Зуев начал свою речь срывающимся, неровным голосом:
— Товарищи судьи, перед нами на скамье подсудимых не служащие, сотрудники Заготконторы и государственного акционерного общества «Хлебопродукт», а акционеры единого частного акционерного общества, поставившего себе задачей расхищение народного достояния. Акции распределялись в зависимости от высоты занимаемого служебного положения, в зависимости от близости к замку, к складу, к кладовой…
Голос Зуева — высокий, но сильный, звонко звенел сталью, серебром, стал модулировать гибко, без единой фальшивой нотки. Зуев стоял, несколько откинув назад корпус, приподняв голову, взявшись левой рукой за борт черной косоворотки, жестикулируя правой. Маленький, сухощавый, но крепкий, жилистый, в тяжелых смазанных сапогах, он устойчиво стоял за столом, резким движением правой руки хватал воздух, как камень на лету ловил, держал его секунду в стиснутом, высоко поднятом кулаке и с силой бросал в подсудимых.
— …На скамье подсудимых есть интересная для меня как общественного обвинителя группа обвиняемых, это — нэпманы…
Подсудимые следили с напряженным вниманием за правой рукой Зуева. Двадцать восемь пар глаз ловили каждое его движение и после каждого взмаха нервно дергались, морщились, как от удара. Один Аверьянов сидел спокойно, смотрел на Зуева холодными, прищуренными, зелеными глазами. Аверьянов привык к выступлениям Зуева на партсобраниях, на митингах, для него он не был обвинителем, для него он — оратор, агитатор, пропагандист.

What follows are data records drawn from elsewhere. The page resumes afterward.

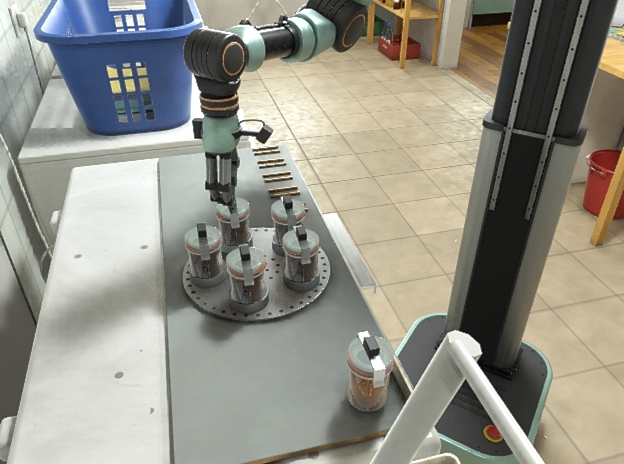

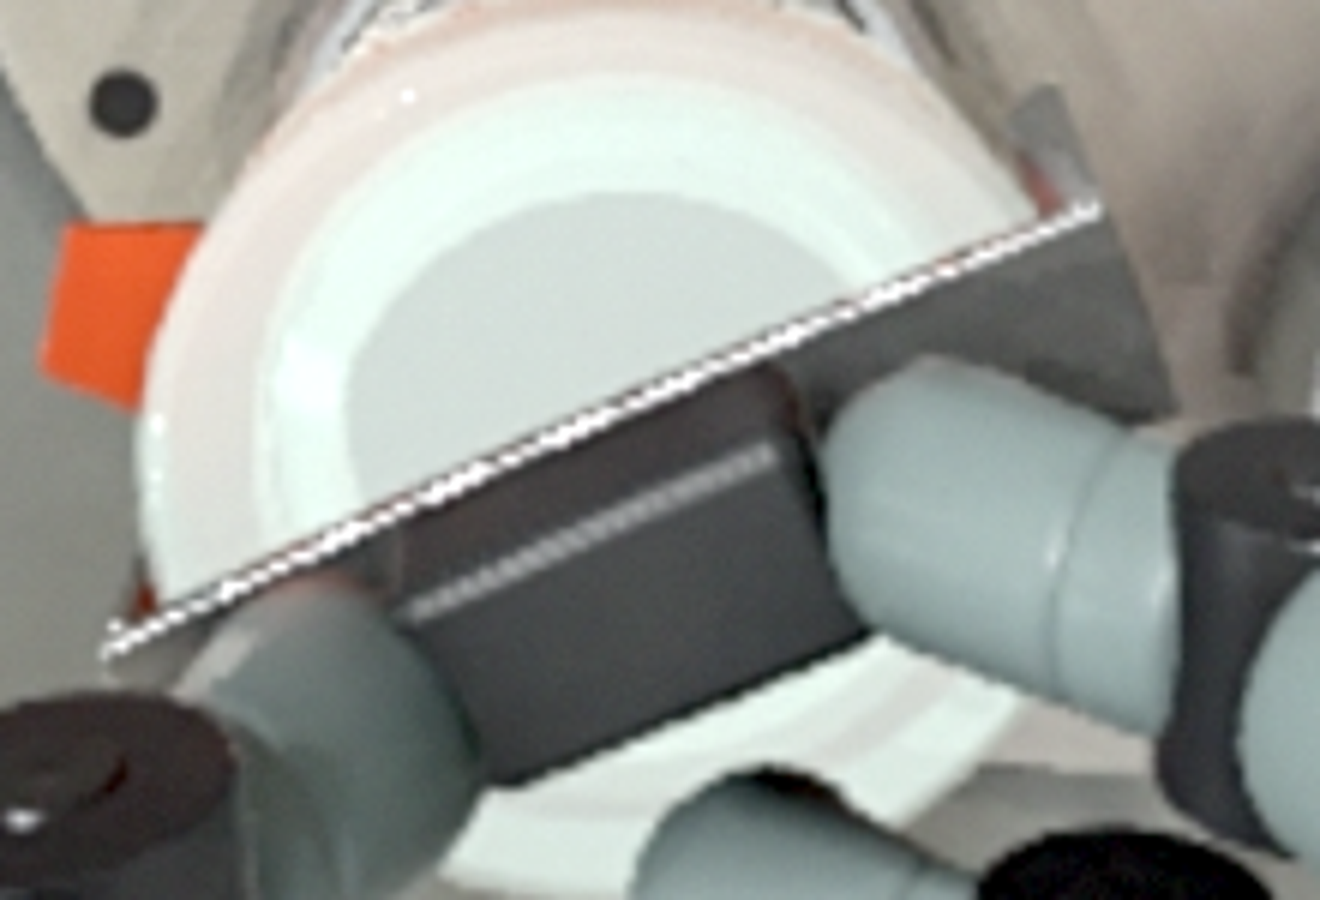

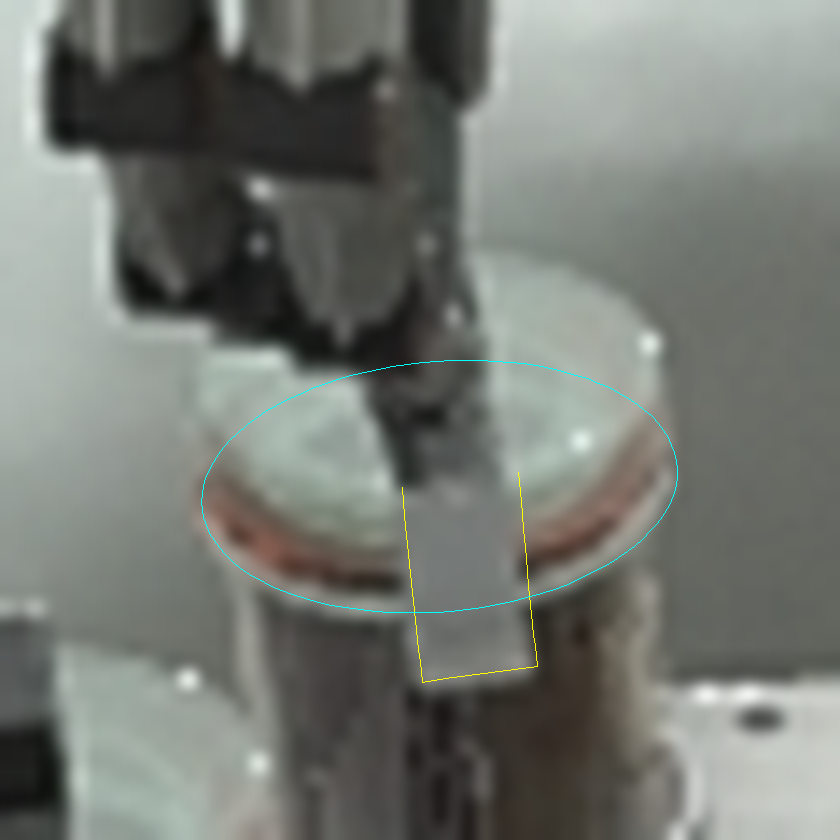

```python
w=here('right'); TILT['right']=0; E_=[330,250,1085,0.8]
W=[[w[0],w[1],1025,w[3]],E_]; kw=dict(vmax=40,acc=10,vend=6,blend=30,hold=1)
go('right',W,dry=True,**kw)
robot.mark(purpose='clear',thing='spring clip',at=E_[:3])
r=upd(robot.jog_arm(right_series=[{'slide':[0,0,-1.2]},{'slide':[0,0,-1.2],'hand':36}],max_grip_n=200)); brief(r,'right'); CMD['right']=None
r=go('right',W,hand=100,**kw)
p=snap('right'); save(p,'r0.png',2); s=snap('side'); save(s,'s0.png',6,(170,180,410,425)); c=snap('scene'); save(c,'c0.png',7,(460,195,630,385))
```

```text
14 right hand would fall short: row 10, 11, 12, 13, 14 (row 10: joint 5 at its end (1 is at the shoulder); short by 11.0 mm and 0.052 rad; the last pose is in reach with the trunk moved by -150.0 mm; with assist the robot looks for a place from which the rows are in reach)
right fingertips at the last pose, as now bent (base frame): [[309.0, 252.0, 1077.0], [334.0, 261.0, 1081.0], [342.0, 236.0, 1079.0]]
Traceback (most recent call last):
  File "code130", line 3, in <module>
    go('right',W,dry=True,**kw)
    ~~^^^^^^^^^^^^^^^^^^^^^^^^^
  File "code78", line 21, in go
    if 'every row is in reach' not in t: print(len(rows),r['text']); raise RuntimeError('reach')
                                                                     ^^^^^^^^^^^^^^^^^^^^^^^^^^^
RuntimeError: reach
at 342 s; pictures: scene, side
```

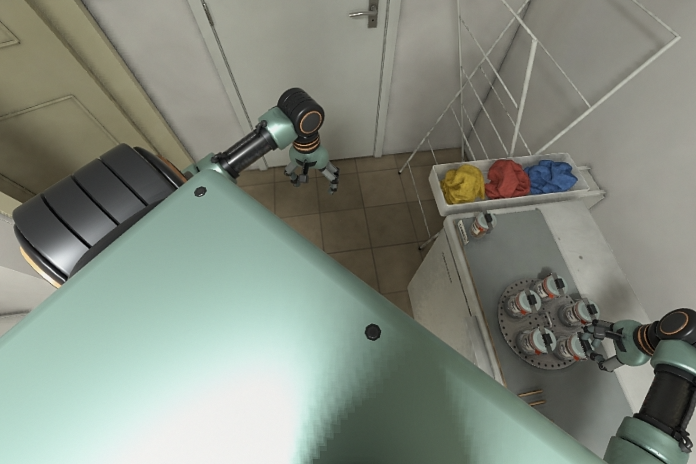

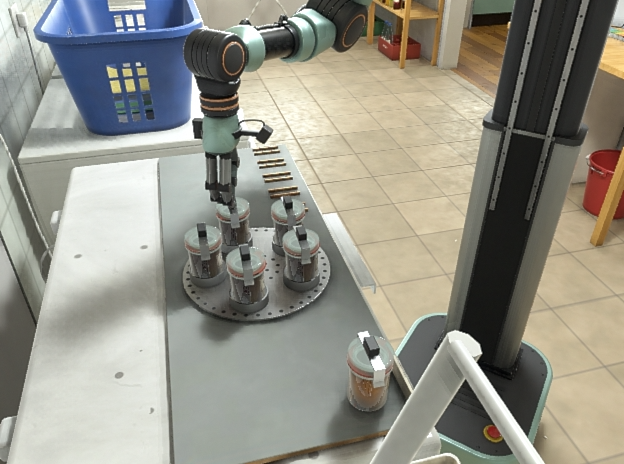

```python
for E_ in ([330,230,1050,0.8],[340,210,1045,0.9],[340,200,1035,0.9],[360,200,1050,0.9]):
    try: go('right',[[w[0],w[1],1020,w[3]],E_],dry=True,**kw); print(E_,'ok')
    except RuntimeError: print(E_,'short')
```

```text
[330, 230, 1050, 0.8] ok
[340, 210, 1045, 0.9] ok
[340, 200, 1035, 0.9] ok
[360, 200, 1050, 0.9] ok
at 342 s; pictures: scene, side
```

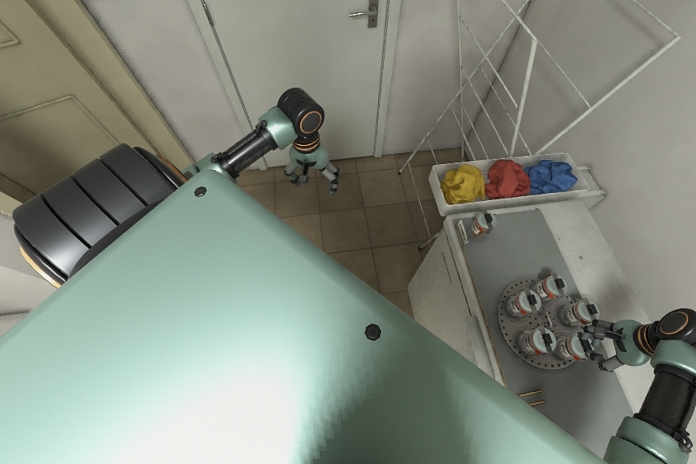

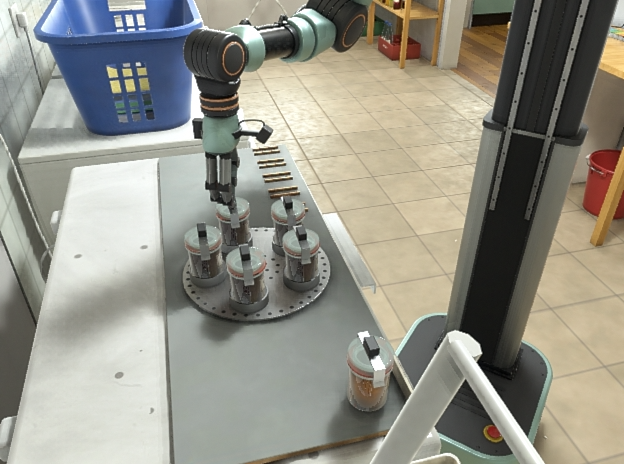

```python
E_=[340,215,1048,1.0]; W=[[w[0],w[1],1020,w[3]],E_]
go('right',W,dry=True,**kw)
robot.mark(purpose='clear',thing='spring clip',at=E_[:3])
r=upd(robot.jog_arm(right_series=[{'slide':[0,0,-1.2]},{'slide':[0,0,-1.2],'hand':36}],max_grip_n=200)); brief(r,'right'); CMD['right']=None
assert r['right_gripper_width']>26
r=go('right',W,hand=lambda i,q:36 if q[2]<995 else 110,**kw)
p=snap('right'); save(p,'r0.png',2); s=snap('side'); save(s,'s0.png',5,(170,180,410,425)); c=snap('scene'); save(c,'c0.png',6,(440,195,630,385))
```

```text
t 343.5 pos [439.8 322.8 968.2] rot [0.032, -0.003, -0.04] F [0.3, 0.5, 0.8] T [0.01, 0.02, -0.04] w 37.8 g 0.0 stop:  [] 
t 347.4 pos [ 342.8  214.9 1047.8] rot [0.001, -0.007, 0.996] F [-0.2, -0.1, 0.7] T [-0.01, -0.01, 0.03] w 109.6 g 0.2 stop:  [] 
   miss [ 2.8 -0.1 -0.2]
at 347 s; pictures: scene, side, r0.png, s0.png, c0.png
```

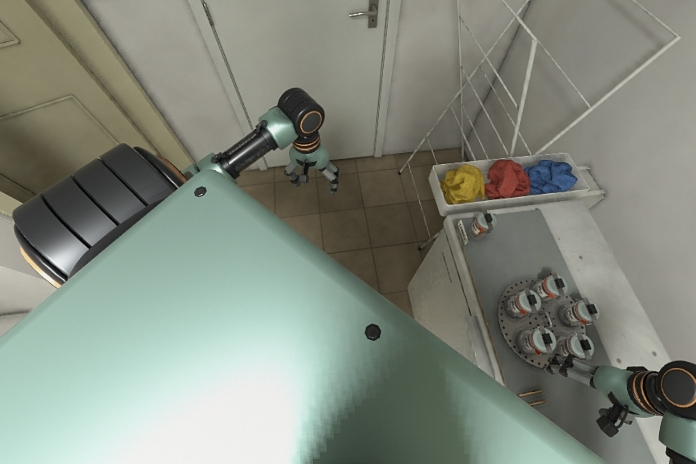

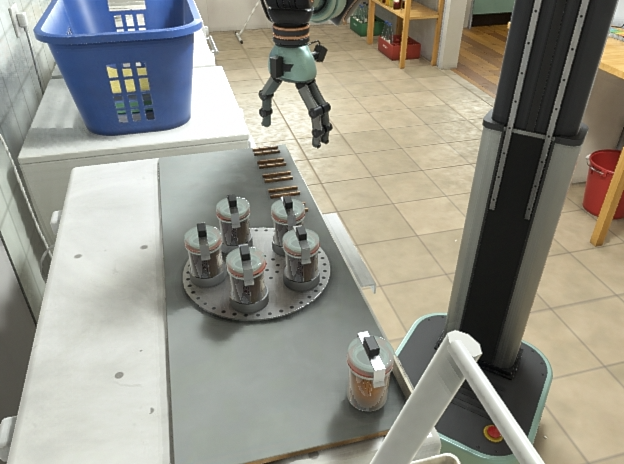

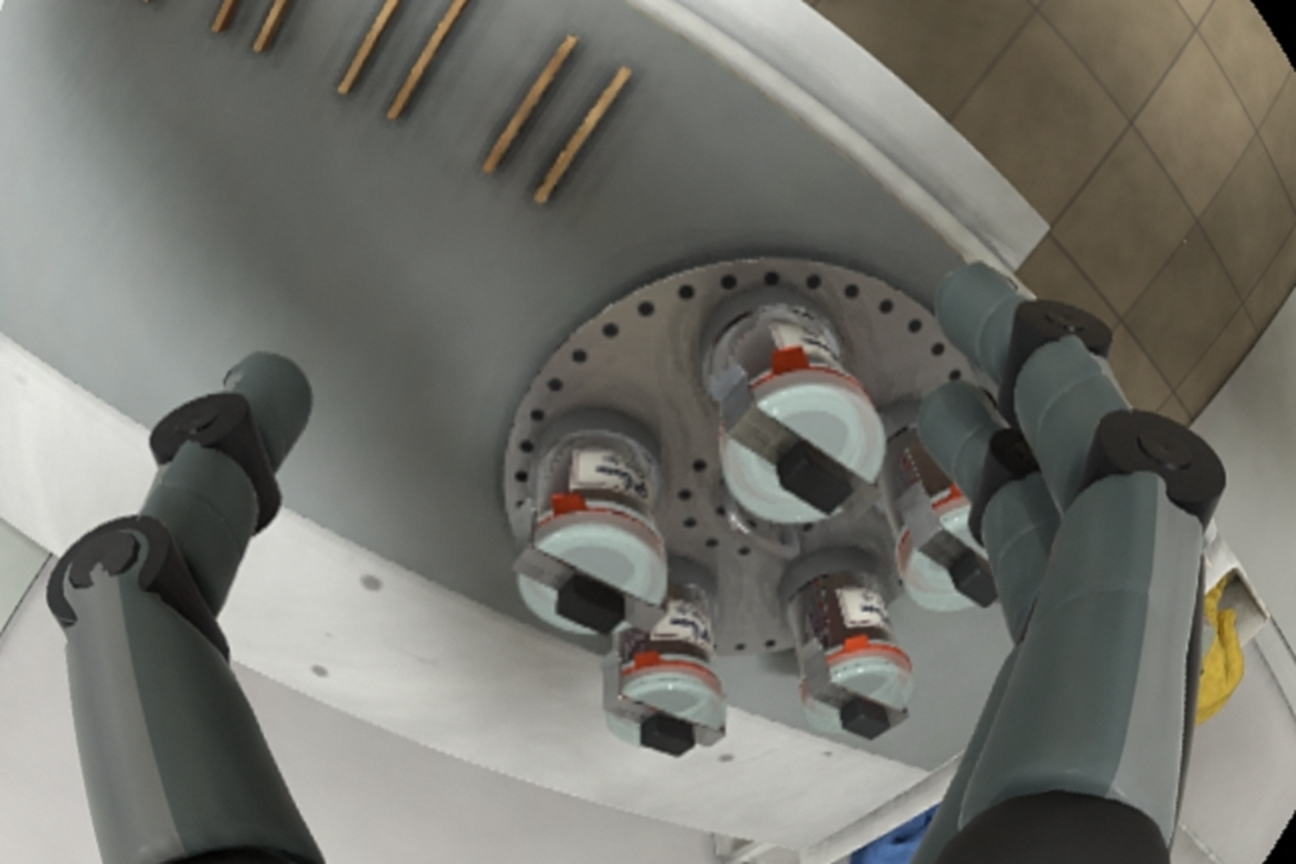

— Товарищи судьи, наш учитель Маркс, характеризуя капиталиста, прежнего капиталиста, говорил, что он является фанатиком производства. Можем ли мы эту характеристику приложить к нашему нэпману? Ни в коем случае. Наш нэпман, или нэпач, как хотите, является фанатиком распределения ради распределения. Он мало интересуется фабрикой, заводом. Нэпман отлично учитывает, что он калиф на час, поэтому все его внимание на купле-продаже, на перераспределении. Он пользуется слабостью нашей кооперации, нашего госторга и наживается, берет чудовищные деньги за то только, что разделит нам наш же кусок хлеба — мы, к сожалению, еще не научились его делить… Но нэпману мало легальных возможностей, ему мало бешеных процентов от игры на золотой валюте, на понижении нашего курса, неслыханного вздутия цен, и нэпман создает себе нелегальные возможности. Он лезет со взяткой в кабинет к нашему ответственному хозяйственнику, он запускает лапу в наши склады и кладовые, ворует и скупает, сбывает краденое; мало этого, он увиливает от налогов, заводит для виду пашню, регистрируется землеробом; нэпман есть хищник, последовательный и логичный в своей политике до конца и до конца не брезгующий никакими средствами, лишь бы в конечном счете нажиться…
Аверьянов успокоился окончательно. Конечно, Зуев агитатор, а не обвинитель. Дальше он не слышал, не понял, что Зуев от общих предпосылок перешел к детальному разбору преступлений каждого из двадцати двух. (Зуев отказался от обвинения семерых, но Аверьянова обвинил как одного из главных участников хищений в Заготконторе.)